Webster hit the off button on the remote, turning off the camera. Then he said, “Give the gun to Victor, my dear. He’ll dispose of it.”

The widow Abernathy did as Webster had instructed. Victor placed the gun in a plastic bag, checked Senator Abernathy to confirm he was dead and gave the plastic bag to Webster.

The widow Abernathy, no longer laughing, sagged. Her arms dangled at her sides. Her knees began to buckle. Victor slapped her across the face.

“Get in the car, Ms. Abernathy,” Victor said. “You’ll drive. I want you to end up in the parking lot of the National Cathedral. I’ll follow and bring you back here.”

“Back here?” she said, speaking in a monotone, her face blank.
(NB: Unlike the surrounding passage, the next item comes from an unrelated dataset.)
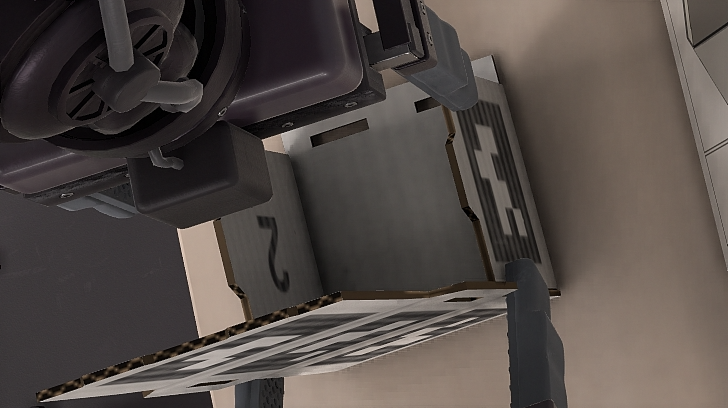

“Yes, Theresa,” Webster said. “You and the late senator had joined me for dinner. His office had knowledge of the dinner engagement as well. I’m sure you recall that after dinner, your husband looked at his watch and said he had to meet someone. That he would be back. You and I and Victor had drinks and waited. He never returned. Later, we called the FBI, which we’ll do after you and Victor return. Victor and I are your alibi. You were here with us.”
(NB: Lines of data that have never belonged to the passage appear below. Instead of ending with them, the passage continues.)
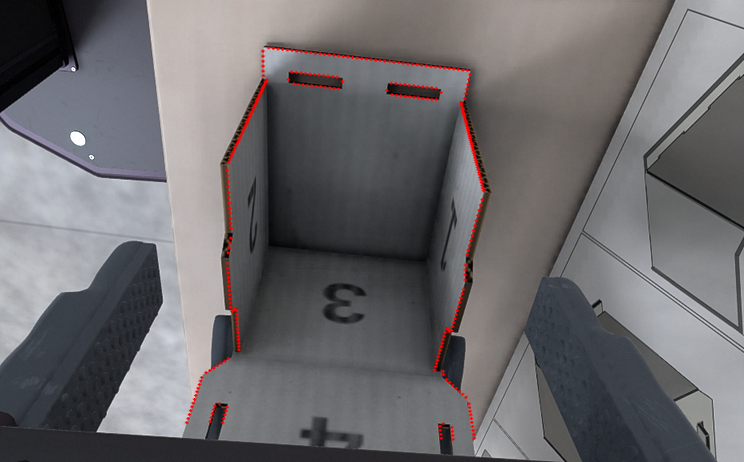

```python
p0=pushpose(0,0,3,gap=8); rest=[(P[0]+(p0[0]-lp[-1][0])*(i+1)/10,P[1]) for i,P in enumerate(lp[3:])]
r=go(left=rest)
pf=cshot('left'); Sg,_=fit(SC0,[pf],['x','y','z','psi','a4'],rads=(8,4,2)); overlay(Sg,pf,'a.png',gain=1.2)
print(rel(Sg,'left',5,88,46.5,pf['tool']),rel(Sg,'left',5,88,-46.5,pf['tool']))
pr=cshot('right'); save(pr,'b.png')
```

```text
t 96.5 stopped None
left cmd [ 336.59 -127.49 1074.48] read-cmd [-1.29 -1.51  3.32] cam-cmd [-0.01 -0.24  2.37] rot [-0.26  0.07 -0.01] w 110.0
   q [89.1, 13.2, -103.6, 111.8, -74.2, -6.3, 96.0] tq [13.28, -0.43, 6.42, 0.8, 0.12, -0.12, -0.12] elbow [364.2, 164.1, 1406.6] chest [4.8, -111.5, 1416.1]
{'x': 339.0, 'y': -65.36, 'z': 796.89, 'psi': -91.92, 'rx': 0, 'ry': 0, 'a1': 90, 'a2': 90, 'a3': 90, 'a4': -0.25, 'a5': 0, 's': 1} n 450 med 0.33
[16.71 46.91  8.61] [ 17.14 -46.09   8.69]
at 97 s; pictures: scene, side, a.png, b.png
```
“Put this jacket on,” Victor said, holding it out for her to slip her arms into. “Now this hat and scarf. Wrap it around your neck. And, here, take these dark rimmed glasses, they’re your prescription. Put on these gloves before you get in the car.”

The widow looked at Victor with a puzzled expression, then slowly nodded and dressed as she had been told.
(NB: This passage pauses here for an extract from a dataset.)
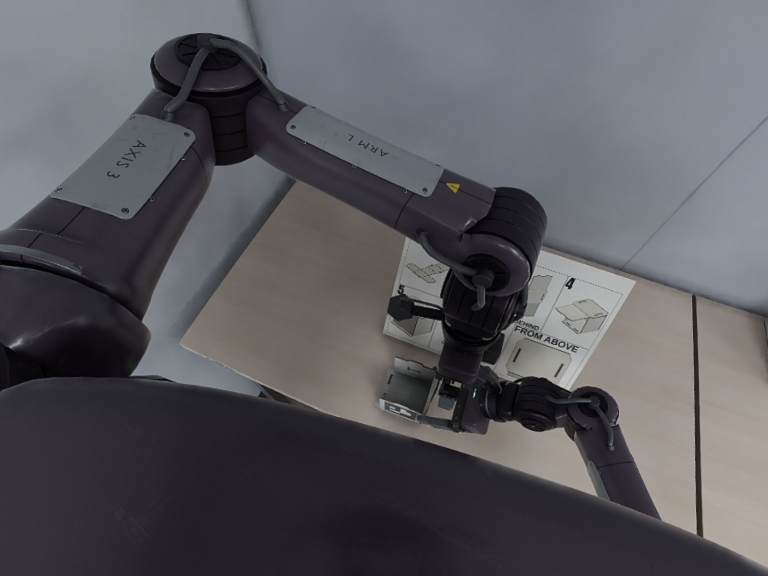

“Mrs. Abernathy,” Webster said sharply. “Listen to Victor and do exactly what he tells you. Exactly. Are you listening to me?”

The widow nodded and turned to face Victor as he said, “You are to drive to the National Cathedral. You’ve been there many times, correct?” The widow nodded again. Victor continued. “Take Massachusetts and turn right onto Pilgrim Road. You are to park near the George Washington Equestrian Statue. Lock the car with the key and throw the key in the bushes. Cross the street and walk up the stairs to the south side of the Cathedral. I will pick you up there.”

After Theresa Abernathy showed an inability to repeat the directions and instructions, Victor told her not to worry, that the glasses she now had on included a small speaker. That he would talk her through it. Theresa Abernathy got behind the wheel of her husband’s black Cadillac. Victor pushed closed the driver’s door with the smoke tinted glass. A moment later, she started the car and drove away without saying another word.

Victor followed, a short distance behind.

Chapter 39

Linda had slept without either setting the alarm or calling the front desk for a wake-up call. When her eyes opened, she rolled toward the clock radio: eight-fifteen. She had enjoyed the erotic show at the Crazy Horse Paris, and she had experienced dreams in which she had made love with a man. Her mind would not identify the man, but he was not her ex-husband.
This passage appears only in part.